じりじりと近づく彼に、私は為す術もなかった。
「いやあああ!!」
しかし――バスタブおじさんは私の船に触れることができなかった。まるで固くて透明な硝子のようなもので被われているのか、私の船に指一本も触れることができず、
「!??」
汚いバスタブはひっくり返り、無様にも赤いシルエットが黒く塗りつぶされていく。おじさんは口を開くが全く音が聞えなかった。水を掻き分ける音さえも響かない。
バスタブも沈み、おじさんもたぶん沈んだ。
たぶんというのは、限られた燈籠の視界の中ではすぐ暗闇に消えてしまったのと、私ももうこれ以上見つめたくなかったから目を反らしていたためである。
どうやらココは尋常ではない場所であるらしい。
今乗っている船がとてつもなく懐かしいが、船の外はとてつもなく危険な場所であるみたいだ。

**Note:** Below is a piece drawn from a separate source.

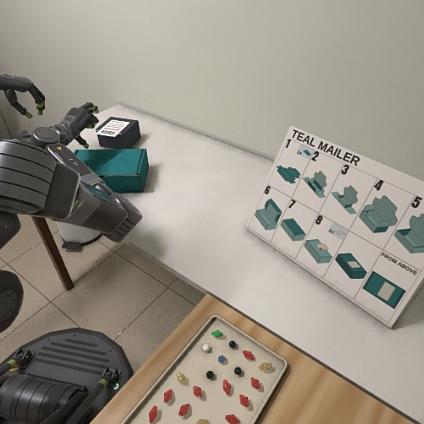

それから私はずっと燈籠の隅で震え続けることしか出来なかった。
安心させるかのように現れたお爺さんと出会ったのは、それから随分後のことである。
「――ようやく落ち着いたか」
お爺さんは、巨大な鯨のぬいぐるみの上に乗っていた。お孫さんが作ってくれたものらしい。私が震えて縮こまっている間、お爺さんはベラベラと喋り続けていた。

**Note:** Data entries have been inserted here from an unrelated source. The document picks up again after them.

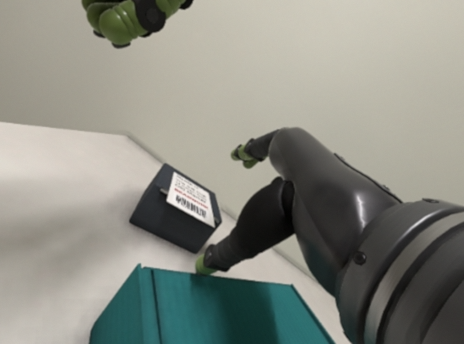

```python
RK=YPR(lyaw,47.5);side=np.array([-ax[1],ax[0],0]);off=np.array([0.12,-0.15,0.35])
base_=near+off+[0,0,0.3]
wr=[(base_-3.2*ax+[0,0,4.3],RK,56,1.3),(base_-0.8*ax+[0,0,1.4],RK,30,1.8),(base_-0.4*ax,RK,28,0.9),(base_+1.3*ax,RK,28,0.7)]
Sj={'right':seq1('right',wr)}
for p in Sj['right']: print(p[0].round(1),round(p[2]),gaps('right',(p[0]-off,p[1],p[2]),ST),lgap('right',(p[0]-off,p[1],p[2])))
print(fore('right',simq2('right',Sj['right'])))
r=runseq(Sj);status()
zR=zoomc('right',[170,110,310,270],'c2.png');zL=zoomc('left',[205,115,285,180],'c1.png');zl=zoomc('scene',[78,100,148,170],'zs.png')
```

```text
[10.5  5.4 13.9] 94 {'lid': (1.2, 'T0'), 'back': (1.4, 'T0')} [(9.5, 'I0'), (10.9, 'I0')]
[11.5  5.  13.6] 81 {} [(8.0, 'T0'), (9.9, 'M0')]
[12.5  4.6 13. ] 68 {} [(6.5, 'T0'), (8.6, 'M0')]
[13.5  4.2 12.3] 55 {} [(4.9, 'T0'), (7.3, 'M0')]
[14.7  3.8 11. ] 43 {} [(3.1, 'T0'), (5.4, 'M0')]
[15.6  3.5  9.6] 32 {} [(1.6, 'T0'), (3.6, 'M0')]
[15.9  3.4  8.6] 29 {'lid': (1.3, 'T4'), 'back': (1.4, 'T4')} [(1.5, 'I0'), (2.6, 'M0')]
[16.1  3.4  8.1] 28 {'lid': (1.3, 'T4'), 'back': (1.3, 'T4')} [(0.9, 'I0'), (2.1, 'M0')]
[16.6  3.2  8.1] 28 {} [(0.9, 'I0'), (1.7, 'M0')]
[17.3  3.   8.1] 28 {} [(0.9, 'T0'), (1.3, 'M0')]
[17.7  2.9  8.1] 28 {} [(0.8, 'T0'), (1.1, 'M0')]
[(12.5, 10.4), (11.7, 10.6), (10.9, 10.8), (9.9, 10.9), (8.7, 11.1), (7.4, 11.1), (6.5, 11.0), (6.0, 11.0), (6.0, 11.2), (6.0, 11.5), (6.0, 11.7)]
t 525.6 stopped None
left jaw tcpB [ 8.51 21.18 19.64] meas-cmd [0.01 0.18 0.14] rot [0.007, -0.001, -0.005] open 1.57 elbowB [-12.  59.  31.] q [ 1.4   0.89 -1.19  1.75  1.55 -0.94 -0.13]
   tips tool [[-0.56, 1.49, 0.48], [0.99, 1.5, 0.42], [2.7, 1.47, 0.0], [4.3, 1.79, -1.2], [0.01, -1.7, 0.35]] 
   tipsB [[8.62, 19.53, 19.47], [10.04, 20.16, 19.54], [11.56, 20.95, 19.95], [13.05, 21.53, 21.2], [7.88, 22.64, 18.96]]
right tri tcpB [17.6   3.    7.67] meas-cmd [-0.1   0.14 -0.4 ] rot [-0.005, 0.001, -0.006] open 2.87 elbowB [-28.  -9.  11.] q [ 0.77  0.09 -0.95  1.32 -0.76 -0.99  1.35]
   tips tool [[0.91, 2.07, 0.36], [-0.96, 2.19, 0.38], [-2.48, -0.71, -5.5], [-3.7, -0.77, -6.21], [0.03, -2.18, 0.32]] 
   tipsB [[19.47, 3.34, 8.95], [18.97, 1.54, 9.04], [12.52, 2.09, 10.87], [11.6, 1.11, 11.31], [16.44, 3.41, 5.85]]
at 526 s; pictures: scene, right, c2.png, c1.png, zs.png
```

しかし、船というのだろうか。徳の高そうなお爺さんは、数メートル浮遊する鯨の上にいて、私は見下ろされていた。
「良いもんじゃろう」
「……立派ですね」
お爺さんは昔船乗りをしていたらしい。美味しそうに煙草を吸って、吐いていた。一体どこからあの煙の量がでてくるのかわからないほど吐き出した。ずっと吐いている。とてつもない肺活量なのか、煙を吐き続けている。まるで人間煙突である。
「……」
「どうしたんじゃ?」
「どうやってやってるんですか? それ?」
「お主まだ気付いとらんのか」
「お嬢ちゃんはもう死んでいるんじゃよ。気づかなかったのか?」
「え?」
安心しきった所に転がってきたのは、理解できない現実である。
「あ……あ……」
頭の中に残るささくれが次第に大きくなっていく。まるで栓が抜かれて頭の中の泥水が抜けていくようだった。頭の痛みが思い出したようにぶり返してく。
クラクションが鳴り響く。
「止めといた方がいい。思い出さない方がいい。もちろん、忘れてはいけないよ。痛い思いをさせてすまなんのう」
「あがっ……」
「ワシは正確には元人間じゃよ。ここでバイトしているしがない案内人と言えば良いのかのう。お嬢ちゃんもいろいろな者にあったろう。ごく希に自覚する者もおるが、君は違ったらしい」
「沈んだ人はどうなるんですか?」
「地獄行きだ。船がもろかったのだろう」
「やっぱり船が人によって違うのも理由があるんですか」
「んー」
お爺さんはまた煙草を吸ってしまった。何か答えを考えあぐねているようだった。
「それを言うのは面白くない。沈む者と辿り着く者、多くは二つに分けられるがお嬢さんの場合は特例でのう。特例と言っても結構ある。ま、その船に感謝するのが良いじゃろう。わかっておるわかっておる。一回こっきりでもう使えないからのう。確かにポイントはギリギリ足りておる」
一体誰と喋っているんだ。
首を傾げる私を尻目に、お爺さんは黒い手帳に更々と万年筆で何か記入して、勢いよく払う。そして、私を見てにこりと笑った。
「今度はどんな船かのう」
船丸ごとが泡のようにはじけて、消えた。
私はぎゅっと船の縁を握りしめて、一緒に消えた。
*******
暗黒の世界、瞼を閉じてあげると真っ白な世界にいた。病院である。頭は包帯でぐるぐる巻き。自分の肌が熱かった。
すぐ横の窓辺でうとうとしていた母が飛び起きて、すぐさま私に飛びついた。久しぶりにあった気がした。実家には全く帰っていなかったのだ。それもそうだろう。
泣き喚く母に強く抱きしめられて、私は息苦しくなってしまう。
それでも私はたった一つの事実をいち早く伝えたくてどうしようもなかった。
「……私ね、お父さんに会っちゃった」
想定外のカウンターパンチを食らう。死の淵を彷徨った一人娘が、意識を覚まして最初の一言としては、予想できないものだろう。
母は両手で強く私を抱きしめて、私の耳元で搾り出すように声を出した。
「……お礼言わなきゃね」
そうね。墓参りに行かなければ。あの船の温もりを忘れないうちに。私もなんだか泣きたくなってきた。